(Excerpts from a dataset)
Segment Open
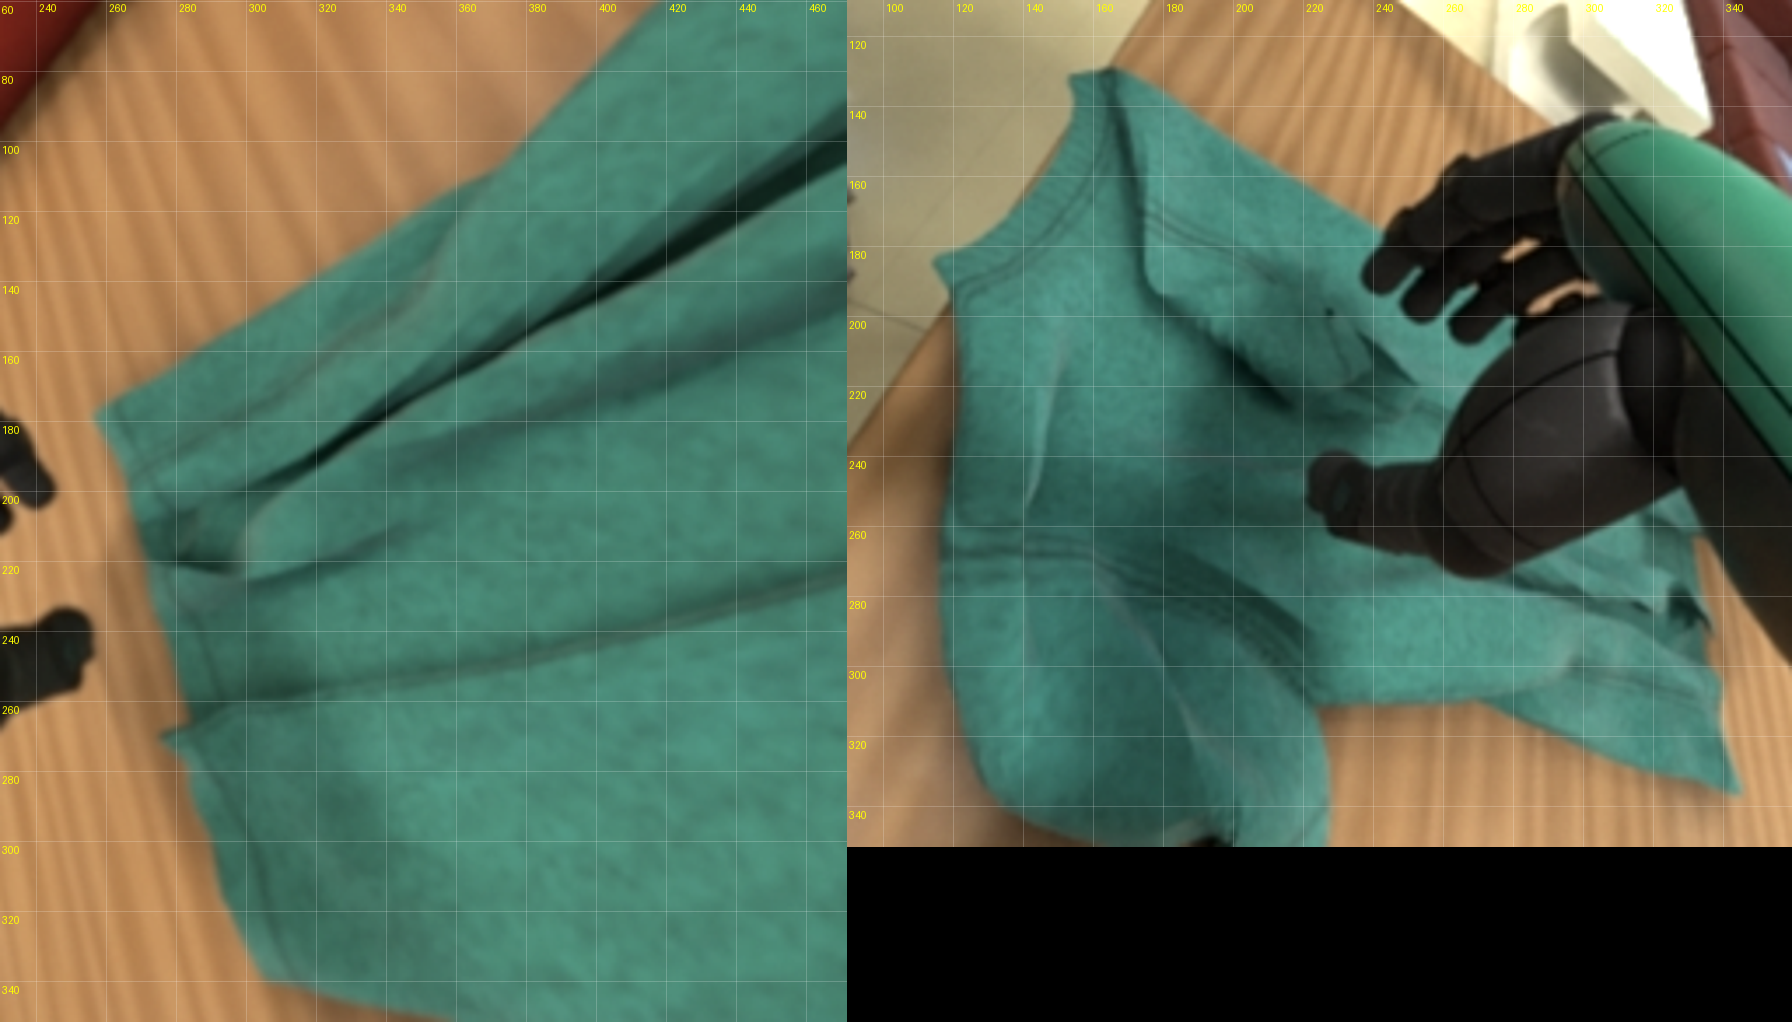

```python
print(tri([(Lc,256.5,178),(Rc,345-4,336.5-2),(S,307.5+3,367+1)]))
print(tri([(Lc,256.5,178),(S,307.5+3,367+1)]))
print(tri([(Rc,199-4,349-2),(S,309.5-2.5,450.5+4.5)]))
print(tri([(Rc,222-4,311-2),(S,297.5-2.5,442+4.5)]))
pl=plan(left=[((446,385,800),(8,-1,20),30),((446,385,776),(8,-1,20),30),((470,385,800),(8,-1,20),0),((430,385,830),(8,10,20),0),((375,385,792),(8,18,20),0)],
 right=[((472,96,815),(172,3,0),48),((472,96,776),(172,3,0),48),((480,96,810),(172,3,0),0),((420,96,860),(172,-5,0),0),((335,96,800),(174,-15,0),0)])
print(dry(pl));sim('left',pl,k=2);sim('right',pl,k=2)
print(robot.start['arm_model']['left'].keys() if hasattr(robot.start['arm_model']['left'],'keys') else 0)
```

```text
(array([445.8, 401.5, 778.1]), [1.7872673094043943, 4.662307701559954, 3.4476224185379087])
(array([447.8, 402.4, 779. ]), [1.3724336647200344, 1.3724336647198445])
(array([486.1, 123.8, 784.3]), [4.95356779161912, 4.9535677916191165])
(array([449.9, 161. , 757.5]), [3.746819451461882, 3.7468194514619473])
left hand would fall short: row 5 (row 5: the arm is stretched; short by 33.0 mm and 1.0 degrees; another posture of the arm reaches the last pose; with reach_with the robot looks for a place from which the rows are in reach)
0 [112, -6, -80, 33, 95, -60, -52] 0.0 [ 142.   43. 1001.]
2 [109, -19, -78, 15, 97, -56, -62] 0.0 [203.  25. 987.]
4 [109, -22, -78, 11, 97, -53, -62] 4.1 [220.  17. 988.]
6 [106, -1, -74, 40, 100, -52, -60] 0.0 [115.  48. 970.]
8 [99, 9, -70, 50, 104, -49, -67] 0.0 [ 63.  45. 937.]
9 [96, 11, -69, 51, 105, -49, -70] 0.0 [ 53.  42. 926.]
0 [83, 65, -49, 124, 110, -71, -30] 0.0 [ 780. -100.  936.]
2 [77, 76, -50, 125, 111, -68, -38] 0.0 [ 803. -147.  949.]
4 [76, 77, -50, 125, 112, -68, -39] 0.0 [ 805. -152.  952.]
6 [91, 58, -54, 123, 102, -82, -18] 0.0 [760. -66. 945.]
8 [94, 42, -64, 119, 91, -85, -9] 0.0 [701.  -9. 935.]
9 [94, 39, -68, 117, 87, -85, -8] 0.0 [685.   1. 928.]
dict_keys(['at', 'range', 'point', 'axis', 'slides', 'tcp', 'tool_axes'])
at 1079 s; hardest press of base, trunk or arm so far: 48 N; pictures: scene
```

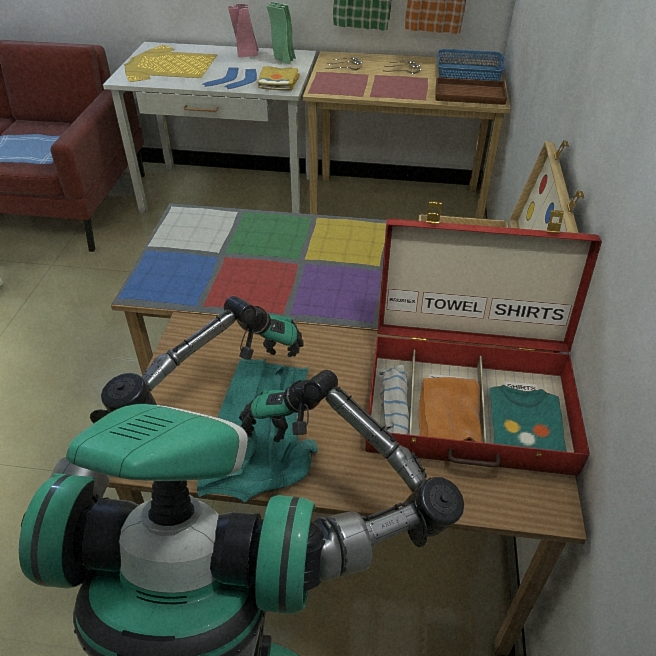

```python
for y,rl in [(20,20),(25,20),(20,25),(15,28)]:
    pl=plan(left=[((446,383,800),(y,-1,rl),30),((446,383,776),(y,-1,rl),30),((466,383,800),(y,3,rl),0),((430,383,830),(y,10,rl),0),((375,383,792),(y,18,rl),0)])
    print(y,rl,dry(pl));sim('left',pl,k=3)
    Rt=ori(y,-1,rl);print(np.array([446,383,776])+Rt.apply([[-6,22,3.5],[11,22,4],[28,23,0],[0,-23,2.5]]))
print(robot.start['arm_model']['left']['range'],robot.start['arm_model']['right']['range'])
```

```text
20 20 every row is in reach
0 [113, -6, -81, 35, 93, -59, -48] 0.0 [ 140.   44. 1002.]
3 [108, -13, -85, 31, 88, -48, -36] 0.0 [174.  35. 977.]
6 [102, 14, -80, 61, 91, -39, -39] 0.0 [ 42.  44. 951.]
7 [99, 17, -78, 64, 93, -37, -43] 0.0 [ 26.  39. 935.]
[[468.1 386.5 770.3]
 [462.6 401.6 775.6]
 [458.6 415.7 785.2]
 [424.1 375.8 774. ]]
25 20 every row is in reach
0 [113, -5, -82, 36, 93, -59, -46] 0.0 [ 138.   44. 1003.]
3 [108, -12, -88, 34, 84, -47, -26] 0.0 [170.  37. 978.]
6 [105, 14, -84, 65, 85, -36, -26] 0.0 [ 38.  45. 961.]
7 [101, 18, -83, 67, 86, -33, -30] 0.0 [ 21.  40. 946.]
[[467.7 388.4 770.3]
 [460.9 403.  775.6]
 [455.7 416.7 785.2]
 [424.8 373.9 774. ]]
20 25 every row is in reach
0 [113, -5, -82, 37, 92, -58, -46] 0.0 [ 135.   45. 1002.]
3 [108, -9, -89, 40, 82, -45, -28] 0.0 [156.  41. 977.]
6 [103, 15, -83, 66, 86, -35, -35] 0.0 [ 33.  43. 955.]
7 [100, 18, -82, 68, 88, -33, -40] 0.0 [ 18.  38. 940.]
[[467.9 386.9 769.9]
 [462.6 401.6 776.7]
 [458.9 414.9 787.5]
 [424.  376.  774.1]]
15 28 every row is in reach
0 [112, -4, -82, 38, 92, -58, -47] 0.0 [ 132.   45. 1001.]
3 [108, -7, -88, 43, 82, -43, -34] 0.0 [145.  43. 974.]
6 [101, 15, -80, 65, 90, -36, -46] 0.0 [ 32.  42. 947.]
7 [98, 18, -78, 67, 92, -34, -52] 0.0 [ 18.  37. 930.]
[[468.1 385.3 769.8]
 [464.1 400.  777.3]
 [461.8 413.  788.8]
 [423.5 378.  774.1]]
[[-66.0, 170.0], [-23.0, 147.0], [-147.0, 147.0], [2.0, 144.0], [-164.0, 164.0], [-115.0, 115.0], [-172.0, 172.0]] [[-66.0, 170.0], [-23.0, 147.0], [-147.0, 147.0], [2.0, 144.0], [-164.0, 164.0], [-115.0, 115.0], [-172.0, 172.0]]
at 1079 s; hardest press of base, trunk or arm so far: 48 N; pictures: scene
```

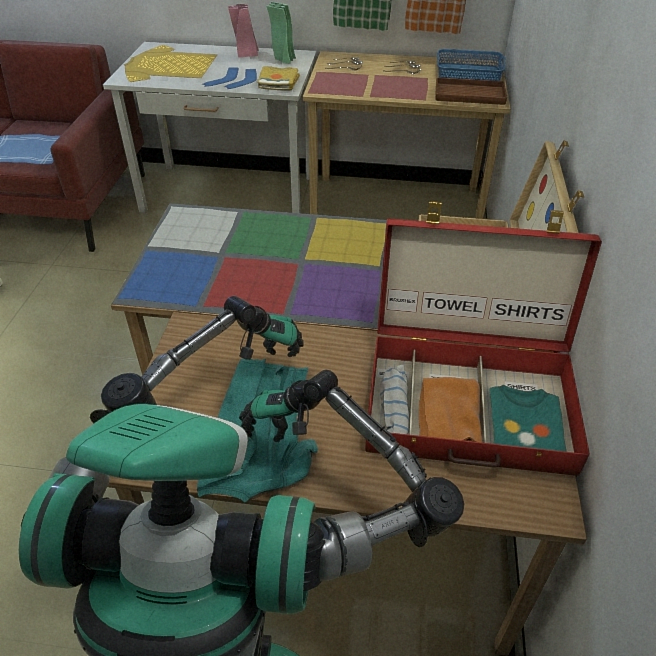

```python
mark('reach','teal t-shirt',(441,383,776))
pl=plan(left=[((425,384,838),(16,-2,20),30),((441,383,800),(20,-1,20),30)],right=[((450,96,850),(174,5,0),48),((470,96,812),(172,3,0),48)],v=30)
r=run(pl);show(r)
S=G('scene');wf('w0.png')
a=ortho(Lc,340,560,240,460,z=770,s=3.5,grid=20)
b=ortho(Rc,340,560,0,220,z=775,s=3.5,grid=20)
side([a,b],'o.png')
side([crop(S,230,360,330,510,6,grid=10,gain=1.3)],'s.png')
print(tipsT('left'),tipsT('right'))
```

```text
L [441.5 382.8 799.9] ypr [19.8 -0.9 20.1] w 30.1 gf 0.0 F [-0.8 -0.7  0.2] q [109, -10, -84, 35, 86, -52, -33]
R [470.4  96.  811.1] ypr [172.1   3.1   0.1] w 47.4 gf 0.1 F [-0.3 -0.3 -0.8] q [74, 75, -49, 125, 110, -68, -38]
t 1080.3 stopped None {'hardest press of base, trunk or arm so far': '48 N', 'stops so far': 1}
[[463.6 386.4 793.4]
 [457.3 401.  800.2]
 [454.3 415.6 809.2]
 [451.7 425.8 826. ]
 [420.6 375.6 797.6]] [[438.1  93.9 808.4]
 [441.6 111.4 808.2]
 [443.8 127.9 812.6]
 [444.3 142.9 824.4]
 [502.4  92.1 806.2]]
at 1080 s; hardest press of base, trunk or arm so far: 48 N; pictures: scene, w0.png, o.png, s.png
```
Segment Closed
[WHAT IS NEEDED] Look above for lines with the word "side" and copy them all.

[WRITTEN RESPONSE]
side([a,b],'o.png')
side([crop(S,230,360,330,510,6,grid=10,gain=1.3)],'s.png')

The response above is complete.